Dogroy actually thrived as an artist in exile, and, with the mongrel healer, Breathy Jones, earned a prominence he could not have achieved in the crude casino culture on the Pale of the White Earth Nation.
Dogroy connected with other painters and established the marvelous Gallery of Irony Dogs in the abandoned First Church of Christ, Scientist located near Elliot Park and the historic Band Box Diner, a distinctive native quarter in Minneapolis. Some fifteen years later a heroic bronze statue of the militant poseur Clyde Bellecourt was erected on the corner near the Gallery of Irony Dogs.

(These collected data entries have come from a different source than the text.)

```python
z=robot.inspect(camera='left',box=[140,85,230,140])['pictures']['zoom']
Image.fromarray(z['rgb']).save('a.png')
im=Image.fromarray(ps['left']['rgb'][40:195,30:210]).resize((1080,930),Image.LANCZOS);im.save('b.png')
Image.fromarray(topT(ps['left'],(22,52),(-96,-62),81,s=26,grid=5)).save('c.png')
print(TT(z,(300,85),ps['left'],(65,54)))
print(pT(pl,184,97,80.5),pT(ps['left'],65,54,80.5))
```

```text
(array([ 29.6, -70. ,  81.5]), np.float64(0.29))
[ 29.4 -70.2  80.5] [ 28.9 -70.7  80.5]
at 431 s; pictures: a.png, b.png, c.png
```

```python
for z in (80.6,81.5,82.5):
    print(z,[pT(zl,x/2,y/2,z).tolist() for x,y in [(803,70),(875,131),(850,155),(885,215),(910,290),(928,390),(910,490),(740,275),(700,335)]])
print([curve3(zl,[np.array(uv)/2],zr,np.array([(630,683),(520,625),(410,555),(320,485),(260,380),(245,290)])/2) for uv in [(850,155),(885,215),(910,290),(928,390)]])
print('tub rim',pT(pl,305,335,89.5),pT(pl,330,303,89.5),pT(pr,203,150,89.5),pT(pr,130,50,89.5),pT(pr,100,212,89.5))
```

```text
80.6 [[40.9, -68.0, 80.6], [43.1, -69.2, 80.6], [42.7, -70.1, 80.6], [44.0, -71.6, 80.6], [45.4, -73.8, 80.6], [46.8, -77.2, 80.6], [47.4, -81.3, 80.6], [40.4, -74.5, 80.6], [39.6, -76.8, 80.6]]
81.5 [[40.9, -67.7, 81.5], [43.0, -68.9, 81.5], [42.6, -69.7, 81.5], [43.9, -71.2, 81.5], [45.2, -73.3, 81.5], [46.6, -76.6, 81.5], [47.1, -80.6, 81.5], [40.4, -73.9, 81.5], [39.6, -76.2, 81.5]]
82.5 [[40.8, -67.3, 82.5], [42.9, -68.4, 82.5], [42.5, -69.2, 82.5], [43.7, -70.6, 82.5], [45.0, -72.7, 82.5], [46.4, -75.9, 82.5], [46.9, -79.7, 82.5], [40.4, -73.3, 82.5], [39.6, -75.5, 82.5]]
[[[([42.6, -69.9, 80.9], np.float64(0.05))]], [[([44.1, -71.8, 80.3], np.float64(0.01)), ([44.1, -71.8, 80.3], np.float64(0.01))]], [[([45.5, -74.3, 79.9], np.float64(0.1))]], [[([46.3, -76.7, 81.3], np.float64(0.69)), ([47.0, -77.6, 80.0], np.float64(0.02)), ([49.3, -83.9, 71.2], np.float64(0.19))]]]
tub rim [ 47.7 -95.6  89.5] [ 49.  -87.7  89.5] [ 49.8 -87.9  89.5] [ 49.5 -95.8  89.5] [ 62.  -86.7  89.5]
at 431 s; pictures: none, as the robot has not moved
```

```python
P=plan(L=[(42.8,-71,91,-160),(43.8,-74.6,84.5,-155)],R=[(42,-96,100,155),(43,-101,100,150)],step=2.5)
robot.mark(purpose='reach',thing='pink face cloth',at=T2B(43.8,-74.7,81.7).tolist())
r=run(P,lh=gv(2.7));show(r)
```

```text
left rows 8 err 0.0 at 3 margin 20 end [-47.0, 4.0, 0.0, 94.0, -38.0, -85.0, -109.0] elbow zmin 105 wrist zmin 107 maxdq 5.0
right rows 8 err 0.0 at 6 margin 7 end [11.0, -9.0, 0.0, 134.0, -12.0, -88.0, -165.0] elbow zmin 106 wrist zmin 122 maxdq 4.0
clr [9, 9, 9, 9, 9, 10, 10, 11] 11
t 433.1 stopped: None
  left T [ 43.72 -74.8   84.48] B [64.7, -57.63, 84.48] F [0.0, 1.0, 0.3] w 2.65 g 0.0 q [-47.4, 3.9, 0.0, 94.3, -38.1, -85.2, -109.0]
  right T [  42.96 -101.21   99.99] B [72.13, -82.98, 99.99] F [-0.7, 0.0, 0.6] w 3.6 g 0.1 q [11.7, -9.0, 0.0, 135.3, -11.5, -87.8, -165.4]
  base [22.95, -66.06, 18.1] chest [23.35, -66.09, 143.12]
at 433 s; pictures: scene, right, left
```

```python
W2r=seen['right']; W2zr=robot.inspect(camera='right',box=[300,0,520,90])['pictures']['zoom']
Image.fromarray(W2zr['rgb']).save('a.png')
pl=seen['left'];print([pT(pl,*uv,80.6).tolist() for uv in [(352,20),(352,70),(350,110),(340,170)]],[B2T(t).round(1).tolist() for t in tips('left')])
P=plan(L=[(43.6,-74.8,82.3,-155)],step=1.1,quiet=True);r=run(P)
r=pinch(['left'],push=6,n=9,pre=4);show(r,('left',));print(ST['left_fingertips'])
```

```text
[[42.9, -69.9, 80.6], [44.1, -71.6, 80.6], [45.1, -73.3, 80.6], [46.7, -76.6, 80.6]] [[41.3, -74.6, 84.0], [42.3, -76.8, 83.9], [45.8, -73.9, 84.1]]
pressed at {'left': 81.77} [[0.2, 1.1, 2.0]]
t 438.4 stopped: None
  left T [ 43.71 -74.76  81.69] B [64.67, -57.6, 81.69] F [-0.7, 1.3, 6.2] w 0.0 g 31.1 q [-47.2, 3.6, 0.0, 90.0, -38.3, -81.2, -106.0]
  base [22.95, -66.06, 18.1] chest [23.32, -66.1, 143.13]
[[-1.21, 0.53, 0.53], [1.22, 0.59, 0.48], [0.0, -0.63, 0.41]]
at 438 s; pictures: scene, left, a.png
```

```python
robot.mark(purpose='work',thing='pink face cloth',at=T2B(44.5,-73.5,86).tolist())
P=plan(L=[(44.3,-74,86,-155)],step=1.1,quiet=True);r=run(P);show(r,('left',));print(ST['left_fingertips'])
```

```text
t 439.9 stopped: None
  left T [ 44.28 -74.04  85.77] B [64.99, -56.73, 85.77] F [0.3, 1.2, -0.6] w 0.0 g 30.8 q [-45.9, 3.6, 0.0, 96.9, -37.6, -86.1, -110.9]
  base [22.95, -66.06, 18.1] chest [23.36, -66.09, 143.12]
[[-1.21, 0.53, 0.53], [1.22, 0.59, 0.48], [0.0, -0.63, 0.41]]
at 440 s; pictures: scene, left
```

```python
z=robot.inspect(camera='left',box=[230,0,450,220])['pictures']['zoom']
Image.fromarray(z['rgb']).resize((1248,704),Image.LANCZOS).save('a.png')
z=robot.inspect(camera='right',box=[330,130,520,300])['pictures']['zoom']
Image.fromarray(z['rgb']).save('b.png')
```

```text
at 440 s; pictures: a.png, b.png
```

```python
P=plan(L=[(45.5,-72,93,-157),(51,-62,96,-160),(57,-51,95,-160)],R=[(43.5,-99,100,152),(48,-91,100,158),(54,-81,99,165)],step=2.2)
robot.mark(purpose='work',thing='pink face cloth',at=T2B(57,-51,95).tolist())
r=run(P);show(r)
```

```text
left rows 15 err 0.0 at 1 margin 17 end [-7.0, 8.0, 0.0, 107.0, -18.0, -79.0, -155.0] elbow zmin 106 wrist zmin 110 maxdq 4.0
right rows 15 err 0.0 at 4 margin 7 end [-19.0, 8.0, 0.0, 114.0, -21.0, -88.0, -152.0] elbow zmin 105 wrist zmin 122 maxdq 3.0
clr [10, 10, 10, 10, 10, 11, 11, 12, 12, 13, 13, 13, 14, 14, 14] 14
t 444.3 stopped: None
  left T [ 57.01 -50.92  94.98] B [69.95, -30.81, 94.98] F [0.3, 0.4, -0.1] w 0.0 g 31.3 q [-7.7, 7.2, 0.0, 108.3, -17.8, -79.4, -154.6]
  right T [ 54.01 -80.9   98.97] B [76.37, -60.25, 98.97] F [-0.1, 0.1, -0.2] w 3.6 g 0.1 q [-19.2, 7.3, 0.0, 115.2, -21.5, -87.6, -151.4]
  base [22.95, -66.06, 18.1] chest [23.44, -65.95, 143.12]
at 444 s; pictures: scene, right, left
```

The best native trickster stories were teases of creation, traditions, marvelous contradictions, and ironic enticements of weird and visionary flight. The stories were never about the abstract patois of treaties, entente cordiale, or native sovereignty. Now our stories must tease and controvert the capitol promises and betrayals as much as the sex, creation, and hardy escapades of lusty tricksters. Some stories were risky, erotic hyperbole, and with no sense of shame because the sex conversions, masturbation, and other seductive adventures started with our ancestors. Candor was natural and the fakery of literary denouement was not necessary.
Newcomers, fur traders, missionaries, and the course accountants of reservation enlightenment seldom weathered the teases or survived the mighty twists of trickster mercy. Truly, the new sector governor deserved no greater standing in native stories than federal agents of the past century.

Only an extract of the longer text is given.